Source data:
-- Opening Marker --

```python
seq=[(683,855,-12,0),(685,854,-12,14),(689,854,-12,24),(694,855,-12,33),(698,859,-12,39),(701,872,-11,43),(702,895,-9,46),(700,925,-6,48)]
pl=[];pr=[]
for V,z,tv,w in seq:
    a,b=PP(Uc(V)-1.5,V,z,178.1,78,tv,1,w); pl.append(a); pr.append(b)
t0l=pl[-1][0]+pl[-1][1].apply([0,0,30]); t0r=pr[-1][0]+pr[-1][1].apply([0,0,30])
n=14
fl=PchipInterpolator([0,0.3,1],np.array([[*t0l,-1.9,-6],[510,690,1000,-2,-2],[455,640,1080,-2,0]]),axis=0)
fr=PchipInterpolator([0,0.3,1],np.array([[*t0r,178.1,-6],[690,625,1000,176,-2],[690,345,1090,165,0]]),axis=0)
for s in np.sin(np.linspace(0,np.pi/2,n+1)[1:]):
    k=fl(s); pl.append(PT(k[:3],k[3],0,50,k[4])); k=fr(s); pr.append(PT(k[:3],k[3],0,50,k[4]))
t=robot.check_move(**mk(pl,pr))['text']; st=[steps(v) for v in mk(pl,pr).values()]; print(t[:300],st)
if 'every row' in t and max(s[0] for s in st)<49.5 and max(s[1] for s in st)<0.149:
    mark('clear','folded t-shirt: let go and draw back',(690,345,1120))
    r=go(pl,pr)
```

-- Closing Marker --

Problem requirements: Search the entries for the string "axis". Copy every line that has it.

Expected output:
fl=PchipInterpolator([0,0.3,1],np.array([[*t0l,-1.9,-6],[510,690,1000,-2,-2],[455,640,1080,-2,0]]),axis=0)
fr=PchipInterpolator([0,0.3,1],np.array([[*t0r,178.1,-6],[690,625,1000,176,-2],[690,345,1090,165,0]]),axis=0)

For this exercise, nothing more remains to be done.